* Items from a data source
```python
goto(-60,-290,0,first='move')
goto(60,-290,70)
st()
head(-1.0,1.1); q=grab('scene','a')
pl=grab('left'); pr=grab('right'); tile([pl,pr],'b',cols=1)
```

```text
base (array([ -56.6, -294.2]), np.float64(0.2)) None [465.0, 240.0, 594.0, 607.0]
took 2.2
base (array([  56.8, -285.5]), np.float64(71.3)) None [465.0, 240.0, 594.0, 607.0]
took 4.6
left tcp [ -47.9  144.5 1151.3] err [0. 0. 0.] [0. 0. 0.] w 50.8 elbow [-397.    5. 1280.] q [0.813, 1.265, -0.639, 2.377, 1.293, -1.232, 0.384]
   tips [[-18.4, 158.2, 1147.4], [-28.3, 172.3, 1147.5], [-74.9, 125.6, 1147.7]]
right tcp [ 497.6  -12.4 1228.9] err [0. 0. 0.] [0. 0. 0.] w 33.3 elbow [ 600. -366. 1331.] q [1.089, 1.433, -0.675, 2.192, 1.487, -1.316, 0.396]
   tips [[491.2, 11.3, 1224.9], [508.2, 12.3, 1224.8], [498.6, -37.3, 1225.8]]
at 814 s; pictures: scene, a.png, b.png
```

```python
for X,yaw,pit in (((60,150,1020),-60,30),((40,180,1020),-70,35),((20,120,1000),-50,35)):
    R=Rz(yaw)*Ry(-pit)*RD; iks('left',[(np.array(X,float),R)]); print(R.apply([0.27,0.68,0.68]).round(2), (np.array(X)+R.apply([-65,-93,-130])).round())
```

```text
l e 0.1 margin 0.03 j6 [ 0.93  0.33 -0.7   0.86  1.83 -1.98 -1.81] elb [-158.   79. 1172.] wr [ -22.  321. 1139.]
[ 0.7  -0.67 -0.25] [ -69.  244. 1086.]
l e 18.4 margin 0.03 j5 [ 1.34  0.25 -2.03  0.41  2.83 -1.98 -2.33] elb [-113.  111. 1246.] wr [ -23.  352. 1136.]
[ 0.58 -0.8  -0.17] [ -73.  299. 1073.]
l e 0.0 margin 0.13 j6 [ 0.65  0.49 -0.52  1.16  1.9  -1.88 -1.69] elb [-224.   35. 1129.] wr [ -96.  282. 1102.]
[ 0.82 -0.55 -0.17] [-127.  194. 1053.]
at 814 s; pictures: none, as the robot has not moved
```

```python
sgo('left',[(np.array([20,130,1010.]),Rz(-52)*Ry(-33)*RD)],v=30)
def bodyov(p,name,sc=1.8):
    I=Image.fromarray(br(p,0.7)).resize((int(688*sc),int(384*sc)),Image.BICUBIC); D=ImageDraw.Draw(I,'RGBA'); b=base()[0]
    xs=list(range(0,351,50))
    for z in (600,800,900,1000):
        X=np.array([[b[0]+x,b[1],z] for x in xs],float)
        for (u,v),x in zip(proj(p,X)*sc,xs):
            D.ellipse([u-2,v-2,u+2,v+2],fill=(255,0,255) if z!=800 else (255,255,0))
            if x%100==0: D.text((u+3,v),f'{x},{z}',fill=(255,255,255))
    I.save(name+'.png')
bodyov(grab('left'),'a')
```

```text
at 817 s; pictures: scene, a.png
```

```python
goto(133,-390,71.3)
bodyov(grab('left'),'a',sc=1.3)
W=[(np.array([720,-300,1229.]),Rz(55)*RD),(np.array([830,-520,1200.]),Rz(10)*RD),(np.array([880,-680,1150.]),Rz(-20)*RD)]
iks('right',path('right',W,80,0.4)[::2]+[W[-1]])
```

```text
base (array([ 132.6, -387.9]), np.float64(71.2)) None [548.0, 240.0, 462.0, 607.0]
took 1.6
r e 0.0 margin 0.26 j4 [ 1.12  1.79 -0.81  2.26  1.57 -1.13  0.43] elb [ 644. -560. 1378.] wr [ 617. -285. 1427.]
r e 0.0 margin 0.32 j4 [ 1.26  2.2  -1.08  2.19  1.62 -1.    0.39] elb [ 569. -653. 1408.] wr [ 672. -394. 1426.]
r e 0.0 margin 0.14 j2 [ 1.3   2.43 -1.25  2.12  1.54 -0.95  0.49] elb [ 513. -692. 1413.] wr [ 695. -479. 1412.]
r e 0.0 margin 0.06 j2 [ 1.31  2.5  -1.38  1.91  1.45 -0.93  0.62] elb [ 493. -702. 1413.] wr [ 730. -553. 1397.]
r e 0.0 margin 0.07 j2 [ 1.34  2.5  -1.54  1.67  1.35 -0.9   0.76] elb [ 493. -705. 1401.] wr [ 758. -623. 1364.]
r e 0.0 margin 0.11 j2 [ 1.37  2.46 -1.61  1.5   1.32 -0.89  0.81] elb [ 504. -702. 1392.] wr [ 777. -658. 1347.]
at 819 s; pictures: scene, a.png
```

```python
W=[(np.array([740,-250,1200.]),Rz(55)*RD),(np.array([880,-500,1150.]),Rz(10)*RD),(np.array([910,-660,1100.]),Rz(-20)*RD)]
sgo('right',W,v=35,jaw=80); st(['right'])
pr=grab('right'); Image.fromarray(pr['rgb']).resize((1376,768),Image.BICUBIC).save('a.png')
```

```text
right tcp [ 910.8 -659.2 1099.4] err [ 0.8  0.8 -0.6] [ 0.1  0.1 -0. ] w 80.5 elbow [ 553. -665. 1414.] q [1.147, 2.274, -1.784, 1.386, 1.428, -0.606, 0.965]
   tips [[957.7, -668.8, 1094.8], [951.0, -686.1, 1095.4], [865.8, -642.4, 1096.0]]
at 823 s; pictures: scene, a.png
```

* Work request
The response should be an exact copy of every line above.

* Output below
```python
goto(-60,-290,0,first='move')
goto(60,-290,70)
st()
head(-1.0,1.1); q=grab('scene','a')
pl=grab('left'); pr=grab('right'); tile([pl,pr],'b',cols=1)
```

```text
base (array([ -56.6, -294.2]), np.float64(0.2)) None [465.0, 240.0, 594.0, 607.0]
took 2.2
base (array([  56.8, -285.5]), np.float64(71.3)) None [465.0, 240.0, 594.0, 607.0]
took 4.6
left tcp [ -47.9  144.5 1151.3] err [0. 0. 0.] [0. 0. 0.] w 50.8 elbow [-397.    5. 1280.] q [0.813, 1.265, -0.639, 2.377, 1.293, -1.232, 0.384]
   tips [[-18.4, 158.2, 1147.4], [-28.3, 172.3, 1147.5], [-74.9, 125.6, 1147.7]]
right tcp [ 497.6  -12.4 1228.9] err [0. 0. 0.] [0. 0. 0.] w 33.3 elbow [ 600. -366. 1331.] q [1.089, 1.433, -0.675, 2.192, 1.487, -1.316, 0.396]
   tips [[491.2, 11.3, 1224.9], [508.2, 12.3, 1224.8], [498.6, -37.3, 1225.8]]
at 814 s; pictures: scene, a.png, b.png
```

```python
for X,yaw,pit in (((60,150,1020),-60,30),((40,180,1020),-70,35),((20,120,1000),-50,35)):
    R=Rz(yaw)*Ry(-pit)*RD; iks('left',[(np.array(X,float),R)]); print(R.apply([0.27,0.68,0.68]).round(2), (np.array(X)+R.apply([-65,-93,-130])).round())
```

```text
l e 0.1 margin 0.03 j6 [ 0.93  0.33 -0.7   0.86  1.83 -1.98 -1.81] elb [-158.   79. 1172.] wr [ -22.  321. 1139.]
[ 0.7  -0.67 -0.25] [ -69.  244. 1086.]
l e 18.4 margin 0.03 j5 [ 1.34  0.25 -2.03  0.41  2.83 -1.98 -2.33] elb [-113.  111. 1246.] wr [ -23.  352. 1136.]
[ 0.58 -0.8  -0.17] [ -73.  299. 1073.]
l e 0.0 margin 0.13 j6 [ 0.65  0.49 -0.52  1.16  1.9  -1.88 -1.69] elb [-224.   35. 1129.] wr [ -96.  282. 1102.]
[ 0.82 -0.55 -0.17] [-127.  194. 1053.]
at 814 s; pictures: none, as the robot has not moved
```

```python
sgo('left',[(np.array([20,130,1010.]),Rz(-52)*Ry(-33)*RD)],v=30)
def bodyov(p,name,sc=1.8):
    I=Image.fromarray(br(p,0.7)).resize((int(688*sc),int(384*sc)),Image.BICUBIC); D=ImageDraw.Draw(I,'RGBA'); b=base()[0]
    xs=list(range(0,351,50))
    for z in (600,800,900,1000):
        X=np.array([[b[0]+x,b[1],z] for x in xs],float)
        for (u,v),x in zip(proj(p,X)*sc,xs):
            D.ellipse([u-2,v-2,u+2,v+2],fill=(255,0,255) if z!=800 else (255,255,0))
            if x%100==0: D.text((u+3,v),f'{x},{z}',fill=(255,255,255))
    I.save(name+'.png')
bodyov(grab('left'),'a')
```

```text
at 817 s; pictures: scene, a.png
```

```python
goto(133,-390,71.3)
bodyov(grab('left'),'a',sc=1.3)
W=[(np.array([720,-300,1229.]),Rz(55)*RD),(np.array([830,-520,1200.]),Rz(10)*RD),(np.array([880,-680,1150.]),Rz(-20)*RD)]
iks('right',path('right',W,80,0.4)[::2]+[W[-1]])
```

```text
base (array([ 132.6, -387.9]), np.float64(71.2)) None [548.0, 240.0, 462.0, 607.0]
took 1.6
r e 0.0 margin 0.26 j4 [ 1.12  1.79 -0.81  2.26  1.57 -1.13  0.43] elb [ 644. -560. 1378.] wr [ 617. -285. 1427.]
r e 0.0 margin 0.32 j4 [ 1.26  2.2  -1.08  2.19  1.62 -1.    0.39] elb [ 569. -653. 1408.] wr [ 672. -394. 1426.]
r e 0.0 margin 0.14 j2 [ 1.3   2.43 -1.25  2.12  1.54 -0.95  0.49] elb [ 513. -692. 1413.] wr [ 695. -479. 1412.]
r e 0.0 margin 0.06 j2 [ 1.31  2.5  -1.38  1.91  1.45 -0.93  0.62] elb [ 493. -702. 1413.] wr [ 730. -553. 1397.]
r e 0.0 margin 0.07 j2 [ 1.34  2.5  -1.54  1.67  1.35 -0.9   0.76] elb [ 493. -705. 1401.] wr [ 758. -623. 1364.]
r e 0.0 margin 0.11 j2 [ 1.37  2.46 -1.61  1.5   1.32 -0.89  0.81] elb [ 504. -702. 1392.] wr [ 777. -658. 1347.]
at 819 s; pictures: scene, a.png
```

```python
W=[(np.array([740,-250,1200.]),Rz(55)*RD),(np.array([880,-500,1150.]),Rz(10)*RD),(np.array([910,-660,1100.]),Rz(-20)*RD)]
sgo('right',W,v=35,jaw=80); st(['right'])
pr=grab('right'); Image.fromarray(pr['rgb']).resize((1376,768),Image.BICUBIC).save('a.png')
```

```text
right tcp [ 910.8 -659.2 1099.4] err [ 0.8  0.8 -0.6] [ 0.1  0.1 -0. ] w 80.5 elbow [ 553. -665. 1414.] q [1.147, 2.274, -1.784, 1.386, 1.428, -0.606, 0.965]
   tips [[957.7, -668.8, 1094.8], [951.0, -686.1, 1095.4], [865.8, -642.4, 1096.0]]
at 823 s; pictures: scene, a.png
```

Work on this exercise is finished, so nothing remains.